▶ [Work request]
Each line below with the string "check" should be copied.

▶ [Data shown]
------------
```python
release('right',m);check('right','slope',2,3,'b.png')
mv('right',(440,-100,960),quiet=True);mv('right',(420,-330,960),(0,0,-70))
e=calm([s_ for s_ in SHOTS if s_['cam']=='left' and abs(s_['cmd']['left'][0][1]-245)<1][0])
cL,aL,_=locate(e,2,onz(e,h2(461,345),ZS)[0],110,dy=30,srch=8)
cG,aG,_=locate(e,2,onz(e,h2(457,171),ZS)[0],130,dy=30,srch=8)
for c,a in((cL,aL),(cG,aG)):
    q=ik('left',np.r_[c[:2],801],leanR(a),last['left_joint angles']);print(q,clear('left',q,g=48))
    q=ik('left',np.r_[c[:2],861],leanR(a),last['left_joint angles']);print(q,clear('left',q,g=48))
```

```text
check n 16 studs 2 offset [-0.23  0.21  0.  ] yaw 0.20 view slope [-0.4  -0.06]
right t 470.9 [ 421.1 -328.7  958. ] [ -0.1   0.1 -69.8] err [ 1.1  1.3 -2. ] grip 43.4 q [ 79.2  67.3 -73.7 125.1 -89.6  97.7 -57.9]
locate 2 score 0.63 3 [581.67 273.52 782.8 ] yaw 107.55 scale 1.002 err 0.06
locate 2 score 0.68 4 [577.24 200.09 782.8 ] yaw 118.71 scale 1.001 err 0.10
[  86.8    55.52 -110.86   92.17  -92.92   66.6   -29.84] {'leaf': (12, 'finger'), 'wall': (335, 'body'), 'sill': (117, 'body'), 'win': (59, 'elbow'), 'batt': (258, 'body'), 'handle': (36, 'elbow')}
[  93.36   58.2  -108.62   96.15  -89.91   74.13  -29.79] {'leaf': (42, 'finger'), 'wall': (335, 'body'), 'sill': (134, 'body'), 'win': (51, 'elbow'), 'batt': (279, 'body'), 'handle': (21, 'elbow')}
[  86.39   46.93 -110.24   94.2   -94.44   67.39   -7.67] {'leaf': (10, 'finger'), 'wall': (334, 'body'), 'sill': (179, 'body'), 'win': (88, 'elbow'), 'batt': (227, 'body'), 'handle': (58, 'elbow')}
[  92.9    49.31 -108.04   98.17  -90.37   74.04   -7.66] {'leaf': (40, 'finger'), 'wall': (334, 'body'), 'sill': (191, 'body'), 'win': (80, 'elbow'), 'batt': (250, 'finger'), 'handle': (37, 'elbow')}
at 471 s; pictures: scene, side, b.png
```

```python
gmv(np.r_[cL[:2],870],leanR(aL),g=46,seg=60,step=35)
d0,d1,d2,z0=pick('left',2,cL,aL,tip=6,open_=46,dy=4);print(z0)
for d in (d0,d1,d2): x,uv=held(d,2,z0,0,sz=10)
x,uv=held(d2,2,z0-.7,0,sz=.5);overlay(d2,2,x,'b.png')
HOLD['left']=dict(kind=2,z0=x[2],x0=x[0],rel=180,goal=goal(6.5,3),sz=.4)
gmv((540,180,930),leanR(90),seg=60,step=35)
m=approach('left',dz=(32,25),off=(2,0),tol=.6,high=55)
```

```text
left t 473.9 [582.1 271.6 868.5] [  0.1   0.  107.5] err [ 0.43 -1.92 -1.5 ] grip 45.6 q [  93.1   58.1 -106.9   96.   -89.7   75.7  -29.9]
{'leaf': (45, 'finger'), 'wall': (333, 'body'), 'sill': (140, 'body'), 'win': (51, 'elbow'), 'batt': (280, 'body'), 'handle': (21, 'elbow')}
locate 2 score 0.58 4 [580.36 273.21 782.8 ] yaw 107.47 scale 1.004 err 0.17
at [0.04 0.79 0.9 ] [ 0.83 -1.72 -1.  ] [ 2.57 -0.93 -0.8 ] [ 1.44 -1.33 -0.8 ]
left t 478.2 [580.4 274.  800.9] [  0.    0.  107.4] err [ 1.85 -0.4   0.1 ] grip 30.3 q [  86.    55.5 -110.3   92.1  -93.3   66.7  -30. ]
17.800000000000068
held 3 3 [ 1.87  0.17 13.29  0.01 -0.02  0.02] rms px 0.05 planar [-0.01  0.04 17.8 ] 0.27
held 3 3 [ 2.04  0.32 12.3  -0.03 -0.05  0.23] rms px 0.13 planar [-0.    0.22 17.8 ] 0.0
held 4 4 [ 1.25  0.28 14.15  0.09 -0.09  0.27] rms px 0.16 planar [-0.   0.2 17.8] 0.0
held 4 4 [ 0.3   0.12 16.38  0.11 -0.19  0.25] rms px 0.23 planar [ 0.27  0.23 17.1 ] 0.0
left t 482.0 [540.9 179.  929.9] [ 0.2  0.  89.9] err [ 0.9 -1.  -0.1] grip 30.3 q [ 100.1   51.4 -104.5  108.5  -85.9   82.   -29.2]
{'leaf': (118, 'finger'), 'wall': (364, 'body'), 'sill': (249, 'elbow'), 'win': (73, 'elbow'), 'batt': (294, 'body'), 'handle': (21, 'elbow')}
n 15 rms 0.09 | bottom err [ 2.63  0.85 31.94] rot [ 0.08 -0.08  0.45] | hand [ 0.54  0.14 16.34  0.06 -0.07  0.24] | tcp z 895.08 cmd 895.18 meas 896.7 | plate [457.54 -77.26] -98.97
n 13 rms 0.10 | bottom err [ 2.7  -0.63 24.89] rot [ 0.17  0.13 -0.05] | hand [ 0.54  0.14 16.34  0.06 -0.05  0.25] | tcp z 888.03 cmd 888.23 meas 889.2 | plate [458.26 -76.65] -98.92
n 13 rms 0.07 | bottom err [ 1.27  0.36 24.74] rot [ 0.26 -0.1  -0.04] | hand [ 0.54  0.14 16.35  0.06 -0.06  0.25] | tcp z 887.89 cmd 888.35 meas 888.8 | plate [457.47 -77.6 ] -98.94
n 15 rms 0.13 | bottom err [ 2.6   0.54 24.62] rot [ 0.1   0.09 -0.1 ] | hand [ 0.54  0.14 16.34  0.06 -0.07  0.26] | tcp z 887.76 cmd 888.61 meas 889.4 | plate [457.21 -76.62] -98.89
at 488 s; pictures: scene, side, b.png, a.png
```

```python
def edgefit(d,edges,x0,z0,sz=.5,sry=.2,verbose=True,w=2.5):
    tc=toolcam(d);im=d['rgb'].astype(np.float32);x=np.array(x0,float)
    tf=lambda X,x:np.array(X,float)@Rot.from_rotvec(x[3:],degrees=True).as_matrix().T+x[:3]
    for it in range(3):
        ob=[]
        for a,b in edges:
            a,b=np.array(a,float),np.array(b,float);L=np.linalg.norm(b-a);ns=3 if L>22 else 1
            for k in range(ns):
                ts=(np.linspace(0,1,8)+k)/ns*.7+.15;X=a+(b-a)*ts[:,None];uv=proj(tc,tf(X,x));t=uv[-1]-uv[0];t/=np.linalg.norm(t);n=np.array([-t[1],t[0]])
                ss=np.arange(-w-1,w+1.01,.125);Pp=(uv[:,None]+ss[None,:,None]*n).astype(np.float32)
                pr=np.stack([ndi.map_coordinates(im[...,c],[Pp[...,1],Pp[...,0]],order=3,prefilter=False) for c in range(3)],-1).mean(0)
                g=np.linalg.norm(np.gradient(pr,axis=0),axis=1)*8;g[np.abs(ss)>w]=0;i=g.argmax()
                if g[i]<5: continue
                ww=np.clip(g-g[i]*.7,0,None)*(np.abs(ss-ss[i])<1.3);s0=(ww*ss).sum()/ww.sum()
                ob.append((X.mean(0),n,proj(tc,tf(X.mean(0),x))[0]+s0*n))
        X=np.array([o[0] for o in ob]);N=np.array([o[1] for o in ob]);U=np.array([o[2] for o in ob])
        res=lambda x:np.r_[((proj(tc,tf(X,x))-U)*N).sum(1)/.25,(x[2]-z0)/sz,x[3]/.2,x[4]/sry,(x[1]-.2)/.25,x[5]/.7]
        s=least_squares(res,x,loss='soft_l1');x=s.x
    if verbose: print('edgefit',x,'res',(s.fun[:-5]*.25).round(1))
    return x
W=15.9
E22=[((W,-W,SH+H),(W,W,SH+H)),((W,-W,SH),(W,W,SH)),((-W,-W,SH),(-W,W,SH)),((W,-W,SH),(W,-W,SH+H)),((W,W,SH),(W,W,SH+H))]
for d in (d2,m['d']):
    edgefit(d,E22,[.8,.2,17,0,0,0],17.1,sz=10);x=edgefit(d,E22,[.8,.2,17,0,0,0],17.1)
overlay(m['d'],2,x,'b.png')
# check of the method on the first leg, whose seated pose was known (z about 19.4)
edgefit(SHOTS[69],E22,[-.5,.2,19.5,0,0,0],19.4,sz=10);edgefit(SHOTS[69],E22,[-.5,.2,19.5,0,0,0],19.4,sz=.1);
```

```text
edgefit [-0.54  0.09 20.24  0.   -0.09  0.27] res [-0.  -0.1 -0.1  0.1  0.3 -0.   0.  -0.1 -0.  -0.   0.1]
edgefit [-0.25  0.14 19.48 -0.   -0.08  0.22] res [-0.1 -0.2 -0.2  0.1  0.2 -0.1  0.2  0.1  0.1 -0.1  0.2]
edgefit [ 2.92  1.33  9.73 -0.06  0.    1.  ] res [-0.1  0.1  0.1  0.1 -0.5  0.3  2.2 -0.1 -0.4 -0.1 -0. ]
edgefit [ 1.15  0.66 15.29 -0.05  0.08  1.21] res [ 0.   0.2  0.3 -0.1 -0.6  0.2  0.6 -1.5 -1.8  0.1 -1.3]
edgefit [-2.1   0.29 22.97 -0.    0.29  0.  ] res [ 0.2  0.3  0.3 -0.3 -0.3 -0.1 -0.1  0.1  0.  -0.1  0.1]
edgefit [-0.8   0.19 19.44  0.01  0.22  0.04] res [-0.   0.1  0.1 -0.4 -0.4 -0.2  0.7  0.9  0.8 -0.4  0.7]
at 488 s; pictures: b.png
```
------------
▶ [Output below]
release('right',m);check('right','slope',2,3,'b.png')
check n 16 studs 2 offset [-0.23  0.21  0.  ] yaw 0.20 view slope [-0.4  -0.06]
# check of the method on the first leg, whose seated pose was known (z about 19.4)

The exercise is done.